05.3118 · Mozione · 2005-03-17
Dipartimento dell'interno
Liquidato
Wortlaut
Il Consiglio federale è incaricato di creare le condizioni per rilevare l'andamento del potere d'acquisto delle economie domestiche sotto forma di indice complementare all'indice svizzero dei prezzi al consumo (IPC). La Svizzera ha infatti bisogno di un indice che misuri mensilmente l'evoluzione del costo della vita per la popolazione in generale e non solo attraverso l'andamento dei prezzi. In questo indice dovrebbero poter essere prese in considerazione in particolare le spese per le assicurazioni e segnatamente quelle per l'assicurazione malattie.
Begründung
Dall'attuale discussione politica sul livello dei prezzi in Svizzera e sul potere d'acquisto delle eco-nomie domestiche emerge che la Svizzera è sprovvista di strumenti statistici adeguati. Benché studi recenti (RIFOS, IRC) e la creazione, nel 2000, dell'indice svizzero dei premi dell'assicurazione malattie (IPAM) abbiano in parte colmato queste lacune, oggi in Svizzera non esiste un indice che misuri l'andamento del potere d'acquisto delle economie domestiche mese per mese. L'introduzione di un indice del potere d'acquisto delle economie domestiche, comprendente segnatamente le spese per le assicurazioni, permetterebbe di colmare questa lacuna e offrirebbe ai partner sociali e all'insieme degli attori economici un prezioso strumento statistico. La creazione stessa dell'IPAM e il suo influsso non trascurabile sul reddito disponibile delle economie domestiche (-0,5 per cento nel 2003) dimostrano già l'utilità e la necessità di un indice che tenga conto non solo dei prezzi, ma di tutti gli elementi legati al costo della vita, assicurazioni comprese.
Antrag des Bundesrates
Il Consiglio federale propone di respingere la mozione.
Stellungnahme des Bundesrates
Con le mozioni Egerszegi-Obrist e Cottier (98.3655 e 98.3684, Costo della vita. Statistiche sui redditi e sui consumi), il Consiglio federale è stato incaricato nel 2000 di creare al più presto le premesse per rilevare l'evoluzione del costo della vita per vari gruppi socioeconomici. I bisogni sempre più differenziati degli utilizzatori e considerazioni metodologiche hanno inoltre indotto a sostituire, nell'ambito della revisione dell'indice del 2000, il precedente "indice unitario" con un sistema modulare di indici dei prezzi, corrispondente ai bisogni degli utilizzatori. Il nuovo sistema, introdotto nel dicembre 2000, comprende i seguenti moduli:
* il modulo centrale "indice nazionale dei prezzi al consumo": per tenere meglio conto delle abitudini di consumo della popolazione, dal 2000 la ponderazione del paniere è aggiornata annualmente;
* un indice complementare dei premi dell'assicurazione malattie, calcolato annualmente dal 2000;
* indici analitici complementari con formule di calcolo alternative: questi indici sono stati calcolati per la prima volta nell'ambito della revisione del 2005 in corso per gli anni 2001-2004 e servono principalmente a valutare gli indici dei prezzi rilevati mensilmente secondo il metodo standard.
In occasione della revisione del 2000, questo sistema modulare ha raccolto il sostegno degli ambienti interessati. Durante la revisione del 2005 in corso, la sua adeguatezza è stata ridiscussa e confermata espressamente dagli ambienti interessati, compresi i partner sociali.
A più lungo termine, nel 2000 era prevista anche l'introduzione di un indice del costo della vita ampliato.

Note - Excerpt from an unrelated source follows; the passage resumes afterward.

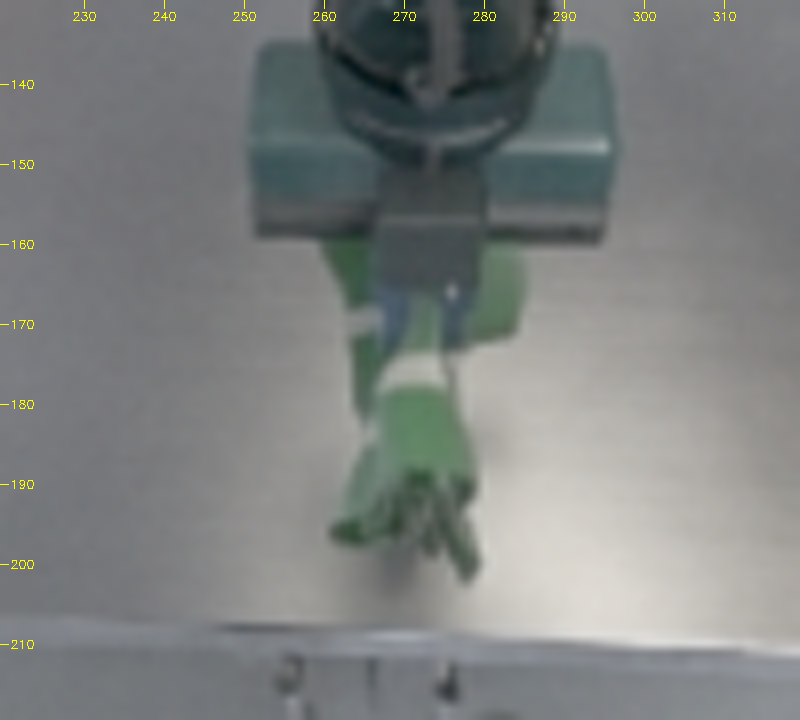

La realizzazione di un indice di questo tipo si è però rivelata metodologicamente molto complessa e onerosa. D'intesa con gli ambienti interessati, si è quindi rinunciato a proseguire in questa direzione nell'ambito della revisione del 2005.
Nel complesso, il Consiglio federale è del parere che il sistema modulare della statistica dei prezzi nella sua forma attuale offra già informazioni essenziali sull'evoluzione del costo della vita. Non ritiene pertanto opportuno un suo ampliamento. Il vantaggio delle ulteriori informazioni comporterebbe costi supplementari sproporzionati.
Il Consiglio federale propone di respingere la mozione.